Barcelona’s 4-0 home win last week had in effect settled the tie. The result was that the buildup was notably convivial. As blue and garnet mingled with yellow and black outside the various pizzerias and pubs on a humid spring afternoon in the Alter Markt, there was a disorienting sense of wandering through the idealised world of an advert.

If there was jeopardy for Barcelona it was only in conceding early – which they did. Twice in the past eight years they’ve squandered three-goal first-leg leads, to Roma and Liverpool. There were past traumas there for Dortmund to awake before the fury of the Yellow Wall. The 4-3-3 of last week was gone and its place Niko Kovac preferred a 3-4-2-1. The extra bodies in the middle allowed them to pressure Barcelona much more quickly and higher up the pitch than a week ago, and Flick’s side did not respond well.

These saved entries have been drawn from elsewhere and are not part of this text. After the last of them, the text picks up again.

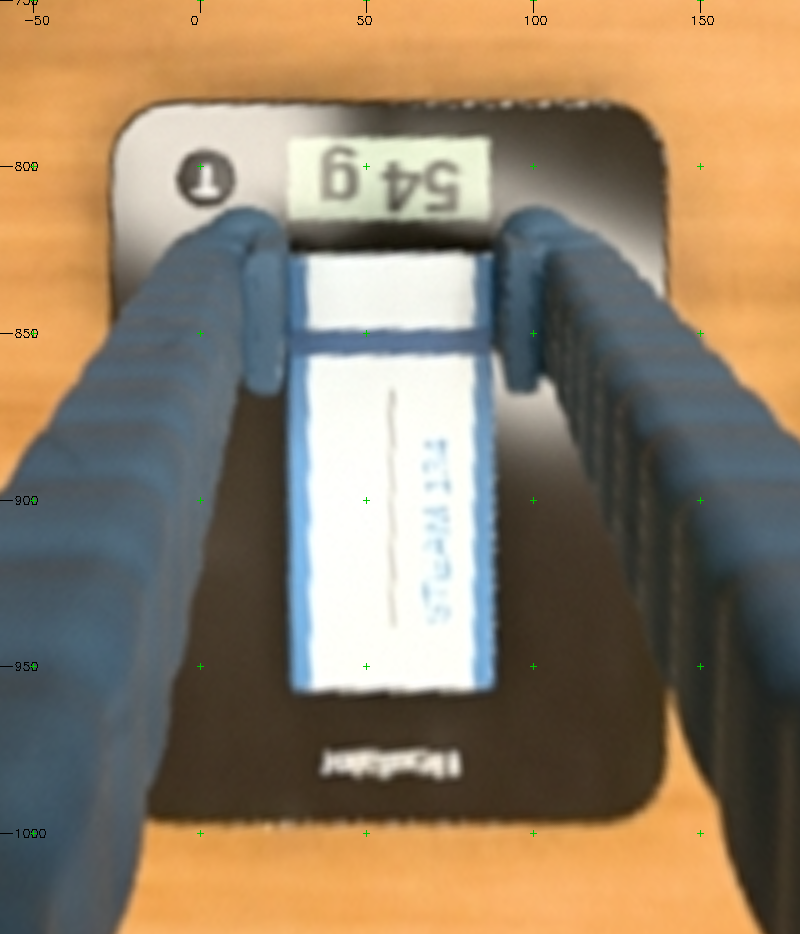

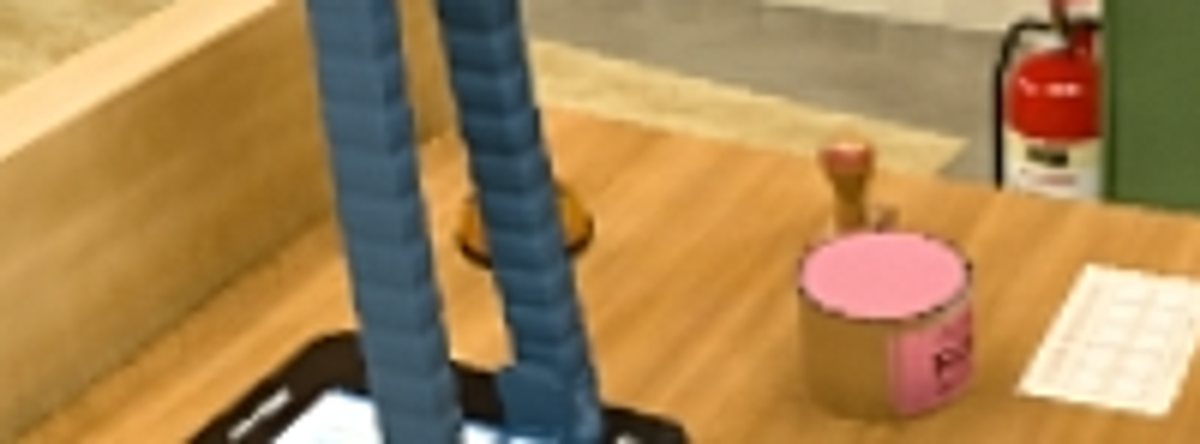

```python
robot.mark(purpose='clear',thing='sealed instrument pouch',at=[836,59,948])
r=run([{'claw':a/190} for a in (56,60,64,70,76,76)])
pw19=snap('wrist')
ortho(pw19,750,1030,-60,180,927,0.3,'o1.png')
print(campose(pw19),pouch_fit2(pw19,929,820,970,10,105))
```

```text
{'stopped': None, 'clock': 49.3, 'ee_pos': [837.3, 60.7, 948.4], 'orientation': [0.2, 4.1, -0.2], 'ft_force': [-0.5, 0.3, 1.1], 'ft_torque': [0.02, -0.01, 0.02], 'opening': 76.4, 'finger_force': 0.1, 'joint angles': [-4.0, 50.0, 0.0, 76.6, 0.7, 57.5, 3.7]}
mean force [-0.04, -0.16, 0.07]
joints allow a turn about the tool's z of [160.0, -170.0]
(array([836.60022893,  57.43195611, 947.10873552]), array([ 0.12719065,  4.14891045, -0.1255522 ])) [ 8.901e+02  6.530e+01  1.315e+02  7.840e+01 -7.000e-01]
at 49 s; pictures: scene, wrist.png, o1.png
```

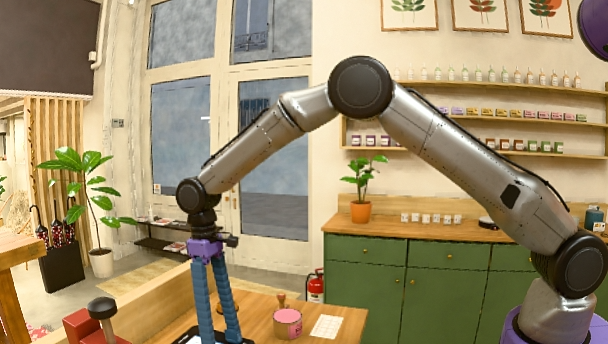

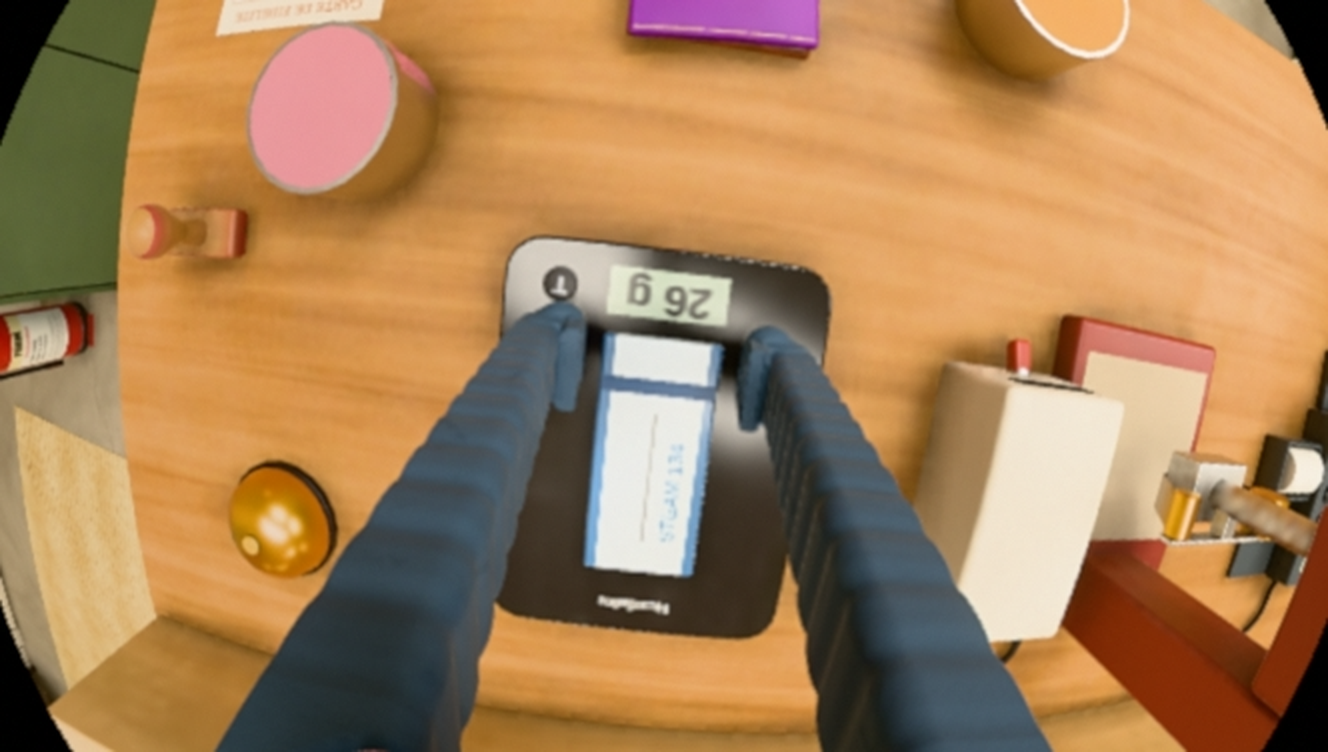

The pace of Karim Adeyemi in an inside-left position caused problems and had created a couple of half-chances even before he laid in Pascal Gross, who was tripped by Wojciech Szczesny for a ninth-minute penalty. Guirassy converted. At that point, Barça were unexpectedly ragged, rattled by Dortmund’s intensity and an increasingly raucous atmosphere. The home side had five efforts on target within the opening 20 minutes. Flick’s decision to rest Pedri, the player who above all could perhaps offer control of possession, began to look an unwise gamble; by the time he came on after 59 minutes, the hectic tone had been set.

The danger for Dortmund, and the hope for Barça, was that the home side would blow themselves out and, after Maximilian Beier had headed a Gross free-kick straight at Szczesny on the half hour, that was what happened. Without ever looking entirely assured, Barca seemed to have a measure of control by half-time.

But the second half began with another Dortmund surge and a goal within four minutes, Guirassy heading his second from close range. Dortmund had hope but within five minutes it was gone, Fermin López’s cross thumped into his own net by Ramy Bensebaini. With that, some of the fire went out of Dortmund, at least until fine work from the substitute Julien Duranville led to Guirassy sweeping in his third with 14 minutes remaining. When Julian Brandt had the ball in the net three minutes later, Barca’s temperament might really have been tested, but he was ruled offside.

Dortmund never quite looked like turning the tie, but they exposed flaws in their opponents. Although it tended to be lost in the 4-0 scoreline, Dortmund had also created chances last week: 13 of them, to go with 18 on Tuesday, which is a major problem for Barça. Like all Flick sides, they play with an extremely high line and that means they are vulnerable; their pressing only has to go fractionally awry for them to be extremely open, particularly to quick direct runners.

That’s why they’ve conceded four this season in games against Osasuna, Benfica and Atlético. Two of those examples have come in the 24-match unbeaten run going back to the beginning of the year on which they came into this game, which says much for the potency of their forward line – but that may not be enough. “There are things we need to correct,” said the defender Ronald Araújo, “but we’re in the semi-finals. I’m happy because at another time, this game would have slipped away from us.”

Whether Inter or Bayern come through Wednesday’s quarter-final, they will look at the way Barça struggled to deal with the press and the swathes of space behind their defensive line, and see opportunity.